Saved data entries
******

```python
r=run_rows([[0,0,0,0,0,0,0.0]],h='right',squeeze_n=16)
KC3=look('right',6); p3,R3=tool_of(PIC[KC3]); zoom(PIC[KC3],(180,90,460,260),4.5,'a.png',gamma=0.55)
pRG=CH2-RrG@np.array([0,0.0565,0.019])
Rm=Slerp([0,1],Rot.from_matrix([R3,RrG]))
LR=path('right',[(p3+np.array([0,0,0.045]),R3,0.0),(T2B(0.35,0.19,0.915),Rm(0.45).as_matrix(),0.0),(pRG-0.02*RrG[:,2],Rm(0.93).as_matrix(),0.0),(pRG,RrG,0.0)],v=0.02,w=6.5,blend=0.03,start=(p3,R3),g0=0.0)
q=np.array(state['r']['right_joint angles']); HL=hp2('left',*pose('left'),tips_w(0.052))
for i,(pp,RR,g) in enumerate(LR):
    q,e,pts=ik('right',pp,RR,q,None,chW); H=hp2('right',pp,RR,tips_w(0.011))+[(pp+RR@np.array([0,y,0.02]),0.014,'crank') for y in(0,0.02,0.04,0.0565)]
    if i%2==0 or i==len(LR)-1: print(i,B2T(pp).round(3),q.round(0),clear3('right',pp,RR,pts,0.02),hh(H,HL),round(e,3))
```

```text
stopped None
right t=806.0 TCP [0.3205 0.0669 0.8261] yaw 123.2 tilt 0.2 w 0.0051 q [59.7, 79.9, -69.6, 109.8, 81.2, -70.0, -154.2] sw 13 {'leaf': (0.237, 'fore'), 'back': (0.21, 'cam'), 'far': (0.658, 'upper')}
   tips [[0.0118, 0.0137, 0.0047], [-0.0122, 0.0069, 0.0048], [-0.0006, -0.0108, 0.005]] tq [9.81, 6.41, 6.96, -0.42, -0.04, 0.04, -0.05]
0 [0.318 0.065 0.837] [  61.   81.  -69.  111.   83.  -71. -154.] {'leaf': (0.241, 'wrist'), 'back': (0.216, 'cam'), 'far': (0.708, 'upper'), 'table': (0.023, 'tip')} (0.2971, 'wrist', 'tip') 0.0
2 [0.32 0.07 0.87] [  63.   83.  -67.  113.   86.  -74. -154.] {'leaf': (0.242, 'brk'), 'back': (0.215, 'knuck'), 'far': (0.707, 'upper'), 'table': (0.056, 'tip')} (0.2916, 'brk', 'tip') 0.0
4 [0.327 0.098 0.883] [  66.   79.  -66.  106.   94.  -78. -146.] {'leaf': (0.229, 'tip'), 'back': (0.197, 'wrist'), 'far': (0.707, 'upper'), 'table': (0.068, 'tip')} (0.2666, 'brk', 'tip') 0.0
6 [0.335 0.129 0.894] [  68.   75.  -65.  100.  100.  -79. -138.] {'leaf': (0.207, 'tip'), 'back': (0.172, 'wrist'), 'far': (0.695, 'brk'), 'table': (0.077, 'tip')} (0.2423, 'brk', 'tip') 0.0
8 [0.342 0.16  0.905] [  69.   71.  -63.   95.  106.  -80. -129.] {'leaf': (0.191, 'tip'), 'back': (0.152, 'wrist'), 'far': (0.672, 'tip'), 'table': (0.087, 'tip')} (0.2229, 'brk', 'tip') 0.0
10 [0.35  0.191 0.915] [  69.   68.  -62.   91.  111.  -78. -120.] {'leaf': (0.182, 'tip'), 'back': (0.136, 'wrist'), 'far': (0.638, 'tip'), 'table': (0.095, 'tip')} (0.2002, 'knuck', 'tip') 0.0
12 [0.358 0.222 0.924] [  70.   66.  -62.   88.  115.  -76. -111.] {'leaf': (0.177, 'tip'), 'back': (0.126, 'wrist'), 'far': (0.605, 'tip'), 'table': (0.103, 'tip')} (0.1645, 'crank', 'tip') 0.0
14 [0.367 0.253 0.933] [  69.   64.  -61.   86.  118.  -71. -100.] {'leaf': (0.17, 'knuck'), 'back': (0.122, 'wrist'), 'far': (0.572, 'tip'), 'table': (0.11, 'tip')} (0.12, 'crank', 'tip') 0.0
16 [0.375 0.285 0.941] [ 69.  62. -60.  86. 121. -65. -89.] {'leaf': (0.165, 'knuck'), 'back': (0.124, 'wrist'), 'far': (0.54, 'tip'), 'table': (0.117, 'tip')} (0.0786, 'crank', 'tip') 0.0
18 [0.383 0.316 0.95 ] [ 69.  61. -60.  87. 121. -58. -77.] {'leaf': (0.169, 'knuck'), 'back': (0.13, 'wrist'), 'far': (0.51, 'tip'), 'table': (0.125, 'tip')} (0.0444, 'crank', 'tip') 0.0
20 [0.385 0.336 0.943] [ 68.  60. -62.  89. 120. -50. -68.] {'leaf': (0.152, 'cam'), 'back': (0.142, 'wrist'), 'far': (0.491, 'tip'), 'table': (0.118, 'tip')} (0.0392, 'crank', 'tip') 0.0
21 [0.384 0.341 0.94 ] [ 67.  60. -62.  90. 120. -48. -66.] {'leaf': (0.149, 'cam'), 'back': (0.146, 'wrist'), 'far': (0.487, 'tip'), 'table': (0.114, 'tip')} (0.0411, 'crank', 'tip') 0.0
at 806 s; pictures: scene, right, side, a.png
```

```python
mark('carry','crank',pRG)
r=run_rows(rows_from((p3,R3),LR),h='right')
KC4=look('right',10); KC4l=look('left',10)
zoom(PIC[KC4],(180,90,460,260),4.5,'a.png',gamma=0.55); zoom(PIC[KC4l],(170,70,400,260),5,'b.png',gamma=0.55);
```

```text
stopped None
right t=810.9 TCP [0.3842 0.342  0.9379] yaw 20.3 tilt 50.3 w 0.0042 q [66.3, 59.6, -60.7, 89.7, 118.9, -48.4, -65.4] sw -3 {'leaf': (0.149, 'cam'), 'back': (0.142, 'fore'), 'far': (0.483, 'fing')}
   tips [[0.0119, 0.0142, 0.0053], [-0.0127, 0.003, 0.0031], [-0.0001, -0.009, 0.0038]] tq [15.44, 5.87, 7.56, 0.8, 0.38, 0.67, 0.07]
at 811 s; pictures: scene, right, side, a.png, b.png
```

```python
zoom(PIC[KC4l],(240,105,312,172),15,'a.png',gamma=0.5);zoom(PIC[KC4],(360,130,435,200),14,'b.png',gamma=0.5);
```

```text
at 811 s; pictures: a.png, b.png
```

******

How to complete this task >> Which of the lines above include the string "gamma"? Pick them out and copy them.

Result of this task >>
KC3=look('right',6); p3,R3=tool_of(PIC[KC3]); zoom(PIC[KC3],(180,90,460,260),4.5,'a.png',gamma=0.55)
zoom(PIC[KC4],(180,90,460,260),4.5,'a.png',gamma=0.55); zoom(PIC[KC4l],(170,70,400,260),5,'b.png',gamma=0.55);
zoom(PIC[KC4l],(240,105,312,172),15,'a.png',gamma=0.5);zoom(PIC[KC4],(360,130,435,200),14,'b.png',gamma=0.5);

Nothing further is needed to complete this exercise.